With those words left in the air, Levi motioned for his gammas to follow him and soon they were gone, leaving Ethan alone with his thoughts and a grin on his lips.
Judy’s POV
“Can you take me to Nan’s house before we go to the villa? I asked Taylor just after we left the school grounds.
“Sure,” Taylor said, glancing at me through the mirror. “Is everything okay?”
“I’m not sure,” I told him. “I hadn’t heard from her since she ran out of the mansion on Saturday. I’m worried about her.”
He nodded thoughtfully and didn’t say anything more as we reached the apartment complex just outside of campus. Nan’s complex was a few buildings down. I already knew the passcode to get into her building and I also knew the hidden key that Nan had in a potted plant just outside her door. I wasn’t going to bother knocking or buzzing in because I knew she would only ignore me as she’d done when I called her these last couple of days.
“Do you want me to come in with you?” Taylor asked from the driver’s seat; he rolled the window down and I stood on the sidewalk, staring up at Nan’s building.
“Yes, please,” I told him before I could stop myself. I wasn’t sure why, but I feared what I might find. I worried that something was wrong with her and if that were true, then I might need some backup or something.
He nodded and went to park the car before he turned it off and joined me outside Nan’s building. He gave me an encouraging nod. I walked over to the keypad and typed in Nan’s code. The door clicked unlocked and Taylor opened it for me.
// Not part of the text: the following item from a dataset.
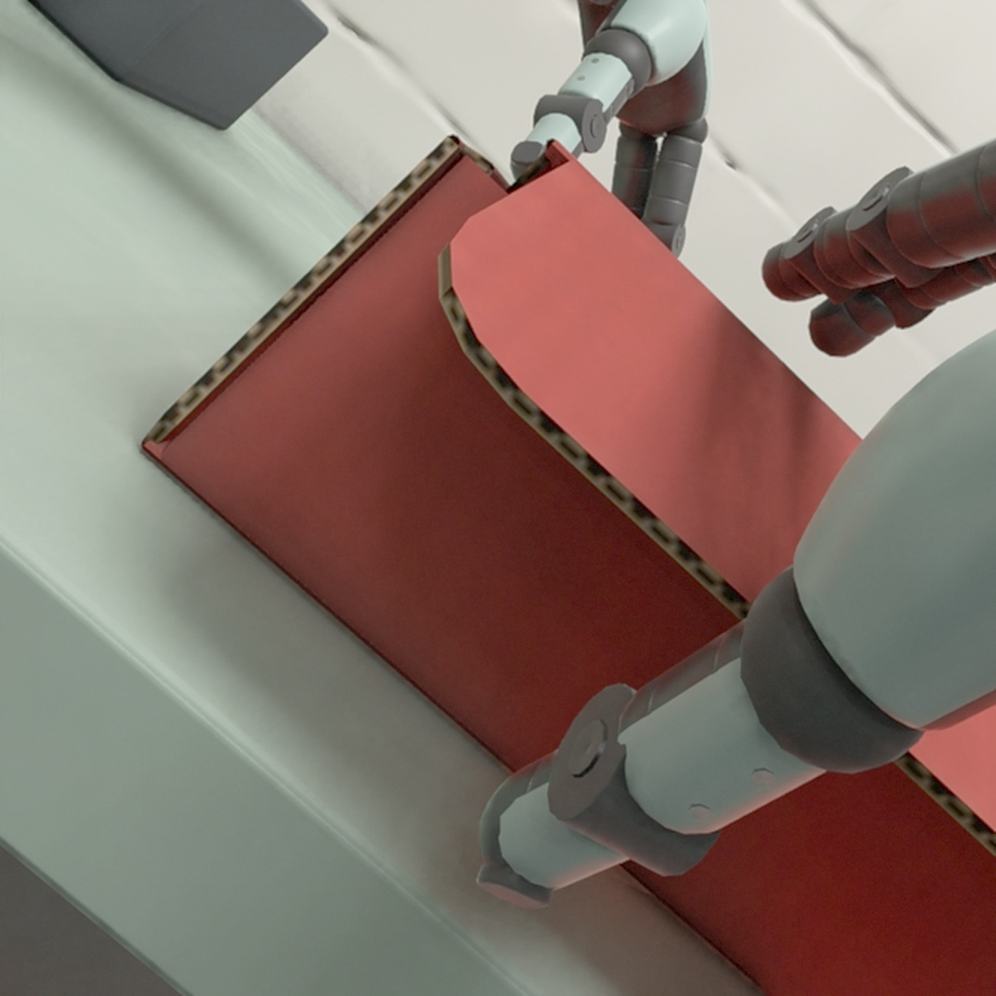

I stepped inside with Taylor following after me. Nan was on the second floor and only a few doors down. She was the only one who had a potted plant outside of her doorway I always told her that it was obvious she was hiding something there, but she told me that nobody would think to look for a hidden key.
I rumunaged through the plant until I came across a small golden key and then I pulled it free from the twigs as I looked up at Beta Taylor.
“I’m scared,” I admitted.
“I’m right here,” he assured me.
Comments
The readers' comments on the novel: Seducing My Ex’s Father In Law
Anyone have suggestions for other books like this that are captivating for me to read while I wait for more chapters etc?...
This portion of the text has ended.